Review Blog

May 24 2017

Wolfie an unlikely hero by Deborah Abela

cover image

Ill. by Connah Brecon. Random House Australia, 2017. ISBN 9780143781509
(Age: 5-8) Recommended. 'I, The Wolf, am sick of being the bad guy. I'm taking over this book.'
Wolfie is cross, more than a little peeved with the negative portrayal of wolf's characteristics and actions in fairytales. In Wolfie An Unlikely Hero, the narrator repeatedly tries to move the narrative down a familiar path, but Wolfie steps in and strongly opposes these introductions. He enjoys the build up of characteristics - he is sleek and strong, perfectly nice, however he does not sneak up on innocent rabbits and sweet little piglets. He takes over the storytelling and informs the reader he's really a hero who rescued his cousin from drowning. This a battle of wits, the narrator will not stop with the conventional storyline, and once more the tale shows the wolf sneaking up on the chicken coop ready for a midnight snack.
Finally the story changes, the perfectly nice, brave wolf races across the 'rivers of ravenous crocs to rescue the princess held in a high tower'. Will this be a perfect fairytale ending?
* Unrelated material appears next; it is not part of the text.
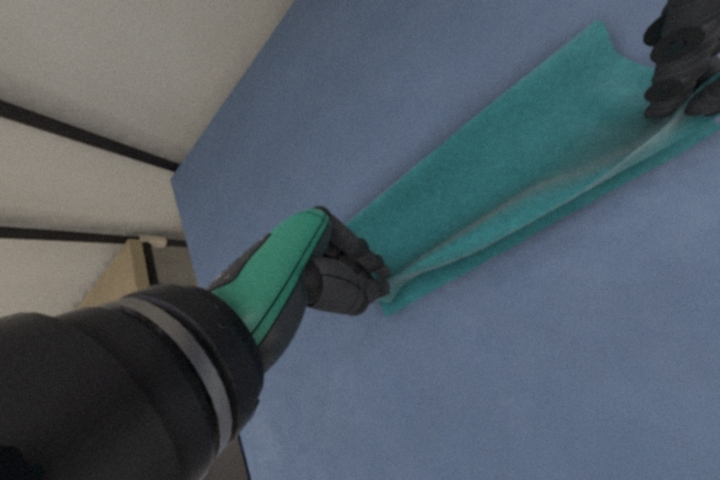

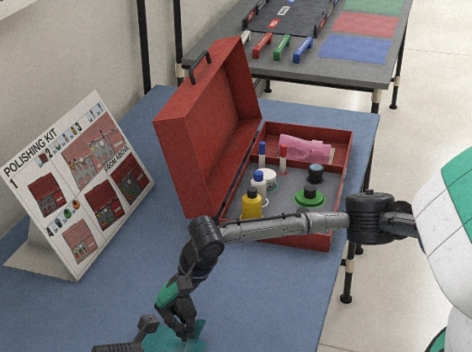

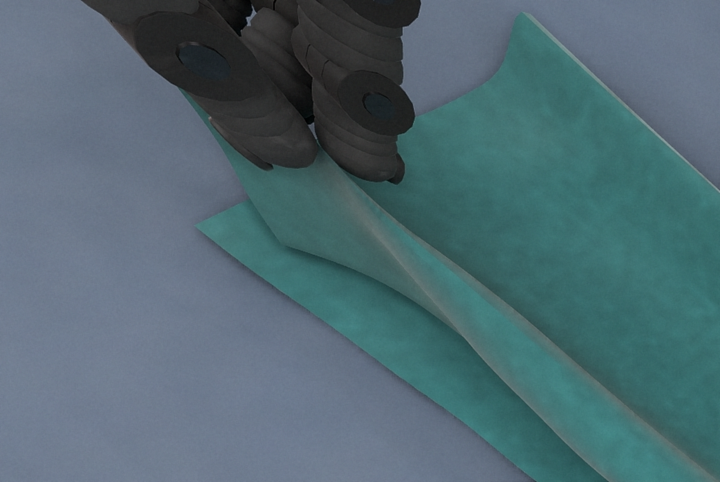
Wolfie pleads to be written as a different character, perhaps a wolf in shining armour. With a delightful and unsuspected ending, Wolfie is granted his wish, to be part of a rescue!
Deborah Abela's hilarious story is perfect for sharing at story time as her style of writing with the back and forth banter between Wolfie and the narrator is fabulous to read aloud. Connah Brecon's over-the-top stylised illustrations perfectly show Wolfie's character, and his sleek physique, turned up nose and matchstick arms with bulging muscles. His comic fairytale settings are fun to explore. They show the range of emotions felt by the main character and his potential victims, and the princess shows her own strength of character refusing the wolf's help.
Deborah Abela's Wolfie story supports the Year 1 - Year 3 English Curriculum with its persuasive text, and through investigating the representation of ideas in picture books.